Un pezzo come Ognuno è libero di Luigi Tenco oggi farebbe fatica a venire fuori.

E questo è un dramma. Nel disco noi abbiamo volontariamente voluto far ascoltare anche il Tenco legato più ai temi sociali, far capire che non era solo un cantante confidenziale. Tenco non è solo il cantante di Mi sono innamorato o Lontano Lontano. Se pensiamo poi che la sua produzione è stata scritta tra i 20 e i 28 anni, mi sembra davvero di vedere una specie diversa rispetto ai giovani di oggi che cantano. In realtà in questo concerto di Tenco faremo solo un pezzo, quella E se ci diranno che consideriamo un po’ il pezzo simbolo del disco ed è particolarmente incentrata sui temi sociali”.

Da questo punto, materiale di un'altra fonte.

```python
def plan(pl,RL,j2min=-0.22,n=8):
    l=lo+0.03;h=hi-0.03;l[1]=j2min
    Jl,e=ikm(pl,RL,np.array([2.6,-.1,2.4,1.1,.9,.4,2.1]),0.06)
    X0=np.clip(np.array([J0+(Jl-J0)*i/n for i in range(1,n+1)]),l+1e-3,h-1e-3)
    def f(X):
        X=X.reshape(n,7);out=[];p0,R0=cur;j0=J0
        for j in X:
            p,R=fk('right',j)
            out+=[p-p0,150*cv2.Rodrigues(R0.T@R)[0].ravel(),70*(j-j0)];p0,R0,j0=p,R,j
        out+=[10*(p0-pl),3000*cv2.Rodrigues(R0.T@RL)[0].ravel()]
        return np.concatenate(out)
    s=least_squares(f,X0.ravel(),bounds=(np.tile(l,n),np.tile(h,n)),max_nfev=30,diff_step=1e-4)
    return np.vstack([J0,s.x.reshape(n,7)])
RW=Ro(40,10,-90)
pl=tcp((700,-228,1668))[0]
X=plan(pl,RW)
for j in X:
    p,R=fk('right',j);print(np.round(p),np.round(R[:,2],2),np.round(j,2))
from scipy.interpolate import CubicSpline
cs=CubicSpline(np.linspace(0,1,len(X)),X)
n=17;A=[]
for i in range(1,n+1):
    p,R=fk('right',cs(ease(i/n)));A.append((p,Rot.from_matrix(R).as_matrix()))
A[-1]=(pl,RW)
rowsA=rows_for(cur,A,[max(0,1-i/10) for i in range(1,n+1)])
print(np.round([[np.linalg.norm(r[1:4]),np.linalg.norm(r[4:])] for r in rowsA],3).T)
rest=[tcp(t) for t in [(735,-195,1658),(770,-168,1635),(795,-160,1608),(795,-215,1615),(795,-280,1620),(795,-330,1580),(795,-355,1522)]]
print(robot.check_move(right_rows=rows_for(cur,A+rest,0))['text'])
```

Francesco se snoccioliamo l’elenco delle tue collaborazioni vengono i brividi: Litfiba, Diaframma, Moda, Beau Geste, ma anche Cisco o i Timoria e naturalmente CCCP-Fedeli alla Linea, Consorzio Suonatori Indipendenti e Per Grazia Ricevuta. Ma con tutte le esperienze e, diciamolo pure, i pezzi di storia che hai scritto, hai ancora un sogno da realizzare?

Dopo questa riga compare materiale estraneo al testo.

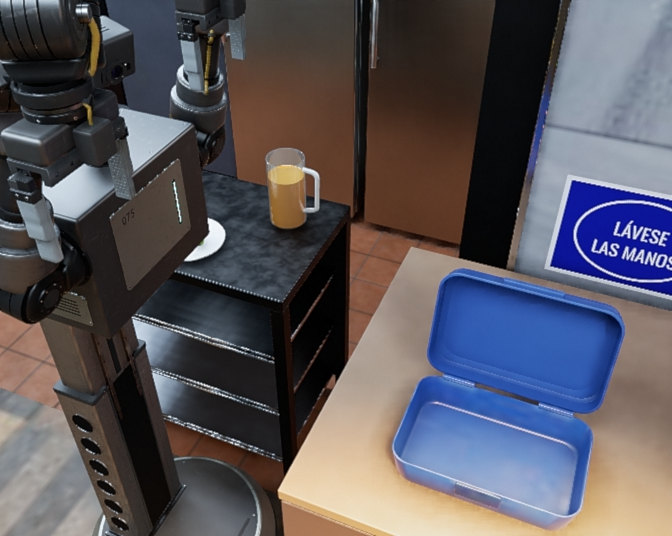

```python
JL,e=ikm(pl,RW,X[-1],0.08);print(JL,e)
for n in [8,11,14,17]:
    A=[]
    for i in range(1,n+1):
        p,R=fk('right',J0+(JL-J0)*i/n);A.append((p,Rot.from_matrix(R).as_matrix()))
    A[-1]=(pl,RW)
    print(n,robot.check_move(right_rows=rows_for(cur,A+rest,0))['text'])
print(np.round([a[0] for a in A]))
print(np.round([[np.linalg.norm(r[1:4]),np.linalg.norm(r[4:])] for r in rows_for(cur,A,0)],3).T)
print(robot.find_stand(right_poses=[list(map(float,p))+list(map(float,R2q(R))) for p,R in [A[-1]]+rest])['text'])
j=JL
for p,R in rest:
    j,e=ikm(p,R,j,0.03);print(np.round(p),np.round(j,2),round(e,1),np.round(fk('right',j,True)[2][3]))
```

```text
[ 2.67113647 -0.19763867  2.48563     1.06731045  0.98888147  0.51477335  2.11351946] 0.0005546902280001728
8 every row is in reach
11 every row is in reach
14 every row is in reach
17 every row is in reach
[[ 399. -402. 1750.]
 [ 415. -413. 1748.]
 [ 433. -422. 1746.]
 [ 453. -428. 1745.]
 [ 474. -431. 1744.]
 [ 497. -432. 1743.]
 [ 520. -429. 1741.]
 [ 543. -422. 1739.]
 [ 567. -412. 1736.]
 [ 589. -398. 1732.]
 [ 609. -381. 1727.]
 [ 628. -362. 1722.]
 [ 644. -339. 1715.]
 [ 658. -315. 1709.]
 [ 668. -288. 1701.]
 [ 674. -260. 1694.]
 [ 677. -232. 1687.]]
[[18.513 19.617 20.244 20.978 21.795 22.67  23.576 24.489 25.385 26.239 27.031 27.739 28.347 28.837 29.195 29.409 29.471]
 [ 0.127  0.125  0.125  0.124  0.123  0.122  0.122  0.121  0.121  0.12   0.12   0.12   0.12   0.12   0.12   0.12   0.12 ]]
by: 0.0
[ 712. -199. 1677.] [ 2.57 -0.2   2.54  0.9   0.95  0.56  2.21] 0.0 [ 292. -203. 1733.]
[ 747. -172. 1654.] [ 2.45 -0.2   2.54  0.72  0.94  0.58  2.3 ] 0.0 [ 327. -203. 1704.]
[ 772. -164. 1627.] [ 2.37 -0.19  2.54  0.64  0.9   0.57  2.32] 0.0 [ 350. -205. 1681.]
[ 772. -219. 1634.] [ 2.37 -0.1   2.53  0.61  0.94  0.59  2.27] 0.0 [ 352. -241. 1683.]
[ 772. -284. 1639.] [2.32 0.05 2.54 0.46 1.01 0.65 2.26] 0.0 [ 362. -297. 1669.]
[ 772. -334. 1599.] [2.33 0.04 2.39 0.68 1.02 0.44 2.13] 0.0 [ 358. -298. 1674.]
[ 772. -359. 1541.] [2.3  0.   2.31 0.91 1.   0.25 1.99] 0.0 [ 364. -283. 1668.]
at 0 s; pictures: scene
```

“A dir la verità un sogno ce l’avrei nel cassetto, però è un lavoro lungo lungo e non so se riuscirò mai a portarlo in fondo. Mi piacerebbe poter rimettere in scena Ci ragiono e canto con artisti di riferimento di oggi. Quello mi piacerebbe molto, anche perché se guardi bene già nel titolo c’è già molto, poi Ci ragione e canto per me rimane una delle cose più eversive che si possano dire: oggi, nel 2023, un tempo in cui ragionare prima di aprire bocca sembra una roba quasi impossibile. Soprattutto nel primo spettacolo, quello del 1966, la musica popolare e i dialetti venivano usati per raccontare i fatti quotidiani, come se fosse il rap del momento. Mi piacerebbe riattualizzarlo, poter raccontare l’oggi con quel concetto lì, con quel stilema lì, in quel modo lì”.

D’altra parte se c’è un’artista che porta avanti lo spirito di Sandra Mantovani, Giovanna Marini, Caterina Bueno, Giovanna Daffini, Caterina Bueno, Sandra Boninelli o Rosa Balistreri è proprio Ginevra.

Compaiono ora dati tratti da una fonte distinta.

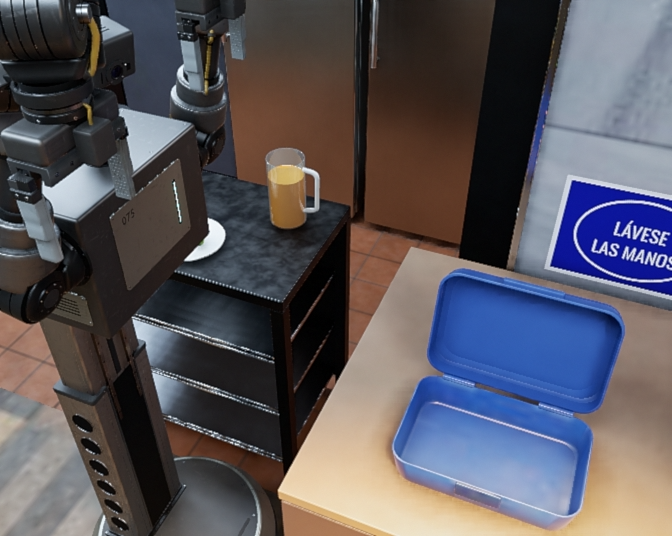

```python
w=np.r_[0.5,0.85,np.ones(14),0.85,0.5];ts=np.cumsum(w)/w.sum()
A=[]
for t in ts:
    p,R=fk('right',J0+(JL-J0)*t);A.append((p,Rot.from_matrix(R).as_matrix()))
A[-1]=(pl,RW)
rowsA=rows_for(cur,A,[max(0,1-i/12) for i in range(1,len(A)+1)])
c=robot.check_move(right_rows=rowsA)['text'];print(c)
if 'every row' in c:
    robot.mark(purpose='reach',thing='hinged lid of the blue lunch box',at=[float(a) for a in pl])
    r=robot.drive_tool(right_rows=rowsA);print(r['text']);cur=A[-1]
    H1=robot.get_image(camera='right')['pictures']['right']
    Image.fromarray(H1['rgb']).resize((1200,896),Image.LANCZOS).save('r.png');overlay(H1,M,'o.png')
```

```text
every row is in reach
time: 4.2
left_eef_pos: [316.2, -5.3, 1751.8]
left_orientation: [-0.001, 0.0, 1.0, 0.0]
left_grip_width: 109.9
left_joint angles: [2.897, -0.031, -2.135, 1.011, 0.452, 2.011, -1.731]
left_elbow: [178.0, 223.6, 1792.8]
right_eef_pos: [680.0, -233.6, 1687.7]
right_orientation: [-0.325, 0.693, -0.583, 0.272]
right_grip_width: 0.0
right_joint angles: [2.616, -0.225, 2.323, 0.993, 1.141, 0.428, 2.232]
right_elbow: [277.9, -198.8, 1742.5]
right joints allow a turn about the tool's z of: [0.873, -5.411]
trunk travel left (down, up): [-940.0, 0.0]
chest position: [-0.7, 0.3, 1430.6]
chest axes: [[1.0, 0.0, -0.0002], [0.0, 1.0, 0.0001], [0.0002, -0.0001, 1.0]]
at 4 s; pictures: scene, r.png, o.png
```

“I punti di riferimento in Italia sono quelli, un po’ di più forse Bueno e Balistrieri, e a livello internazionale una come Chavela Vargas piuttosto che Mercedes Sosa”

L’album La Rubia canta la Negra direi che lo testimonia molto bene.

“Sì ma se ci pensi noi siamo davvero fuori dalle logiche discografiche, noi di fatto esistiamo solo per il pubblico. L’anno scorso abbiamo fatto 42 concerti in sei mesi, sempre pieni di gente che viene a vederci e non posso negare che io stesso alle volte mi chiedo come sia possibile. Viene un po’ sovvertito tutto quello che si intende normalmente, noi facciamo un lavoro di promozione personale abbastanza forte ma siamo soli. Soli con il pubblico che ci viene a vedere, è il nostro rapporto diretto con le persone a fare la differenza. Anche questo concerto nasce dal lavoro di due amici come Licia e Silvio e dell’ufficio di promozione turistica del comune di Cherasco”.

Io credo abbiate costruito una comunità e che i vostri concerti alla fine siano anche un po’ la scusa per ritrovarsi, oltreché ritrovarvi.

“Sono in tanti a dircelo e in effetti ovunque andiamo la gente ci segue”.

Siamo riusciti a chiudere la chiacchierata senza parlare mai di quello che è stato e di cosa potrà essere dei CSI.

“Già e noi siamo stati bravi, ognuno alla propria maniera, a proseguire l’attività seguendo un percorso artistico e umano personale e non omologato”.